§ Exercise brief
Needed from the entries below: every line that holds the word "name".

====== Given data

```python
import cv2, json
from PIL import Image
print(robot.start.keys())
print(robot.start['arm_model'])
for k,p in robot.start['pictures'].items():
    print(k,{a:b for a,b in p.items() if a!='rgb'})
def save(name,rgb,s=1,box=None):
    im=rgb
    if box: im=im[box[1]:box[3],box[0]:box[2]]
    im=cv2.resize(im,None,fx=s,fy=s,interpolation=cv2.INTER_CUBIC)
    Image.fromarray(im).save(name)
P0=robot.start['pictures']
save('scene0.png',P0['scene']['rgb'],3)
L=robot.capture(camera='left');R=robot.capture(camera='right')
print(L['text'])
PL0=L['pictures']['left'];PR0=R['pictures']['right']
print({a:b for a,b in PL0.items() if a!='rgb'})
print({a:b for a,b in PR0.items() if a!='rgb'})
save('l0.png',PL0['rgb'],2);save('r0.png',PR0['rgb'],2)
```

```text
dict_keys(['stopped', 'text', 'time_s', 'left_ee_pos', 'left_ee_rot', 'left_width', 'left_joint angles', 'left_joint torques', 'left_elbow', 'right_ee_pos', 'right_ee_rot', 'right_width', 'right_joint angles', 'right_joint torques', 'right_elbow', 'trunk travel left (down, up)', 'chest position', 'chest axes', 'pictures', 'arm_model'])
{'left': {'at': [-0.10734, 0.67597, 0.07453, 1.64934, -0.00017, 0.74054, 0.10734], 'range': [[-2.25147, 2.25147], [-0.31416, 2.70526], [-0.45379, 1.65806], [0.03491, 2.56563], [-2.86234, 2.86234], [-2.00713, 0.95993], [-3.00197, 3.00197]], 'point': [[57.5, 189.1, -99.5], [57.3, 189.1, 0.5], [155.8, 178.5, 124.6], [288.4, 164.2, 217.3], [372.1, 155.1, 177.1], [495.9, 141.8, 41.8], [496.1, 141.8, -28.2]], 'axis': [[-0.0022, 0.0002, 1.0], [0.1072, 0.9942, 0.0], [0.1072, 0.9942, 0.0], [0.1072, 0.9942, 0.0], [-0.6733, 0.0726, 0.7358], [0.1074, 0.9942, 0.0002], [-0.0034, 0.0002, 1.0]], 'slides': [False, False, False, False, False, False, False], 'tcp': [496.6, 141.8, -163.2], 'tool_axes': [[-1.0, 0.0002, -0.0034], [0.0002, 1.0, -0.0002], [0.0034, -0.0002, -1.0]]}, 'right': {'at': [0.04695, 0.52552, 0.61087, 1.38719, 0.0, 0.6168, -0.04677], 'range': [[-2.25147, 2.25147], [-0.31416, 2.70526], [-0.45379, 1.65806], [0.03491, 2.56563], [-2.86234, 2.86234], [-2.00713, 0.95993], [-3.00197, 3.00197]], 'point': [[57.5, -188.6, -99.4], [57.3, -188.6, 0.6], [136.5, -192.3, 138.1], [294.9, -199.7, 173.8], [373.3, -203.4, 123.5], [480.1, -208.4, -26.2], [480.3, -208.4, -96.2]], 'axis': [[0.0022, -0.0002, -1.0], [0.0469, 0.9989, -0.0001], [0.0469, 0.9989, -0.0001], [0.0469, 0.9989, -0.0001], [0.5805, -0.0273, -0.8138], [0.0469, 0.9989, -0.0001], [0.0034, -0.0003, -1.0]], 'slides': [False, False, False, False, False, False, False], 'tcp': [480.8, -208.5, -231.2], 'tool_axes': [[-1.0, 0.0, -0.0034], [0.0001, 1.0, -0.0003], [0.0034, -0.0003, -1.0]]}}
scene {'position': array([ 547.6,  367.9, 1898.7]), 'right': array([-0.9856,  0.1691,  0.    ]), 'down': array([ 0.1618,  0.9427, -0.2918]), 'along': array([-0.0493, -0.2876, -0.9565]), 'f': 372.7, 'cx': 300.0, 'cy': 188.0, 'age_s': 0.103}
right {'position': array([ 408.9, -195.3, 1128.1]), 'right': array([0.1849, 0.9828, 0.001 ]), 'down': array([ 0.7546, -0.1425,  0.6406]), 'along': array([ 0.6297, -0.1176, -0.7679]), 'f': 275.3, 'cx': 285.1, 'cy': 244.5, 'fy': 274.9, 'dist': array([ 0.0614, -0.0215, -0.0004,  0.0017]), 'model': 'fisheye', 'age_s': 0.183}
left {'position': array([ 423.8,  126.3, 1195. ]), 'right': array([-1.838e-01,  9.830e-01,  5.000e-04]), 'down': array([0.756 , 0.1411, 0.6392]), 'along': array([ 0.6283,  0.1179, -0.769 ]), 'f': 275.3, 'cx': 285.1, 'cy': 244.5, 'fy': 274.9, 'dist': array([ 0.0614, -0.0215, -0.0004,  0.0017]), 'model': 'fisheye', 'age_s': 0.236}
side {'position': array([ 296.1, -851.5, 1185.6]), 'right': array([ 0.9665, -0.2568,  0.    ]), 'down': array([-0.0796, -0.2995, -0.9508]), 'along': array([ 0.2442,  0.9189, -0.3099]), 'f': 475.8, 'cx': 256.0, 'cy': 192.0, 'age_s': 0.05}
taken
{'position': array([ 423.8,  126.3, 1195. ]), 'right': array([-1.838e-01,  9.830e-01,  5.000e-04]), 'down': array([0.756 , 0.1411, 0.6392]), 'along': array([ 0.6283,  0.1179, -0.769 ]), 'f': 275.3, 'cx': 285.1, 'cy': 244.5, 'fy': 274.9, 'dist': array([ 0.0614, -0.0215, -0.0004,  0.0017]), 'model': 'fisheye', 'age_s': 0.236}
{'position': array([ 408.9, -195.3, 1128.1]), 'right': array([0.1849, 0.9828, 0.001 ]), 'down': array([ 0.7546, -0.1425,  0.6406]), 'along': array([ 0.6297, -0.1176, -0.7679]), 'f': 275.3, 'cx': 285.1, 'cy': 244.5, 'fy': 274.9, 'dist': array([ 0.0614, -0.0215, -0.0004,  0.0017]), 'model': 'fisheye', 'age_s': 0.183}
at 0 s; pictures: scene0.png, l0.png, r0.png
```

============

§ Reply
def save(name,rgb,s=1,box=None):
    Image.fromarray(im).save(name)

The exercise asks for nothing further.